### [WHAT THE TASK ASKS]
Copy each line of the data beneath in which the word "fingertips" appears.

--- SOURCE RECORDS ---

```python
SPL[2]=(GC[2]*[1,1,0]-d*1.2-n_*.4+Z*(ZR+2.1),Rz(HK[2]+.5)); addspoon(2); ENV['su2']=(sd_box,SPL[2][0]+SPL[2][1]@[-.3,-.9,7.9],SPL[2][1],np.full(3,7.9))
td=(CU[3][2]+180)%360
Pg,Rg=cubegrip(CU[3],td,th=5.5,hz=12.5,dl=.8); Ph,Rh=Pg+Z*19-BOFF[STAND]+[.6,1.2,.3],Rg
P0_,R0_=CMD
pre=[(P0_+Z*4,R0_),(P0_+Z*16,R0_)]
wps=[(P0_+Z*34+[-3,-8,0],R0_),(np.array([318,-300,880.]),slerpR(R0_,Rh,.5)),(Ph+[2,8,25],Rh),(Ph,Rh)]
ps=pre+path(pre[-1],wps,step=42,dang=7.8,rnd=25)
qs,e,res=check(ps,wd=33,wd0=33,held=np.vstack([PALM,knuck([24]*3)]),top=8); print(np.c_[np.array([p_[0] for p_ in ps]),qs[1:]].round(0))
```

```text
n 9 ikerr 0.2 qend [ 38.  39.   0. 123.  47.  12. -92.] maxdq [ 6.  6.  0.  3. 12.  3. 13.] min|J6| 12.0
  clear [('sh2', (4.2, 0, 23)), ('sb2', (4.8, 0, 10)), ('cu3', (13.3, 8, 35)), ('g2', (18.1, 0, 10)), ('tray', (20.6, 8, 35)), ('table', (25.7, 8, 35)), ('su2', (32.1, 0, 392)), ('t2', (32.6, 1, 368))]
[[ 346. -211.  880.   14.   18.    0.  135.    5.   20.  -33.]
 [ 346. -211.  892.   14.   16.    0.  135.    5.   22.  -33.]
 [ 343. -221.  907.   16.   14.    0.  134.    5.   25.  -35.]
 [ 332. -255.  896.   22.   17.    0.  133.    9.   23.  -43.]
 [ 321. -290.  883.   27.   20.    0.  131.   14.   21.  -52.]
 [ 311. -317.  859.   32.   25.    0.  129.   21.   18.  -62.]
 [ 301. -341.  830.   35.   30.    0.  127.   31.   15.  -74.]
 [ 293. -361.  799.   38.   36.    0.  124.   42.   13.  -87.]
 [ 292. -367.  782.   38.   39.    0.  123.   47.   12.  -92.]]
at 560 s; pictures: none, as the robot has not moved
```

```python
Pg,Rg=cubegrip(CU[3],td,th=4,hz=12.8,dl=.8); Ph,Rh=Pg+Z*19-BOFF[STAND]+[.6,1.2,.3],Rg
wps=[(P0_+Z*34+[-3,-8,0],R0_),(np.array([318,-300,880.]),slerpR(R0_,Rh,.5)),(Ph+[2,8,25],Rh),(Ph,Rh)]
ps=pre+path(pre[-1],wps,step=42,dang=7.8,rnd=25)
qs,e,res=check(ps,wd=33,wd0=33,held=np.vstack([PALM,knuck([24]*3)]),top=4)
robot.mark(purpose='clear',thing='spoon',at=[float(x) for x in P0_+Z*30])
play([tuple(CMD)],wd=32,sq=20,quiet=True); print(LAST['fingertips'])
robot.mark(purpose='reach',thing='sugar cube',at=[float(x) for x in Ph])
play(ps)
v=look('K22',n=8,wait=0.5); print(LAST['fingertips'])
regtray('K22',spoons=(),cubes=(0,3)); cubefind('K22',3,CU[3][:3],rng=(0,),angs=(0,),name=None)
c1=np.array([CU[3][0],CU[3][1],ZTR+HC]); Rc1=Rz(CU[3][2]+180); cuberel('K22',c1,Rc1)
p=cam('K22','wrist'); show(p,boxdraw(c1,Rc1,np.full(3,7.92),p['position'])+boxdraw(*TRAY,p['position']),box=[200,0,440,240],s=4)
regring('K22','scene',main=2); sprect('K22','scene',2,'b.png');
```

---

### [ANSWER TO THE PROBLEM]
play([tuple(CMD)],wd=32,sq=20,quiet=True); print(LAST['fingertips'])
v=look('K22',n=8,wait=0.5); print(LAST['fingertips'])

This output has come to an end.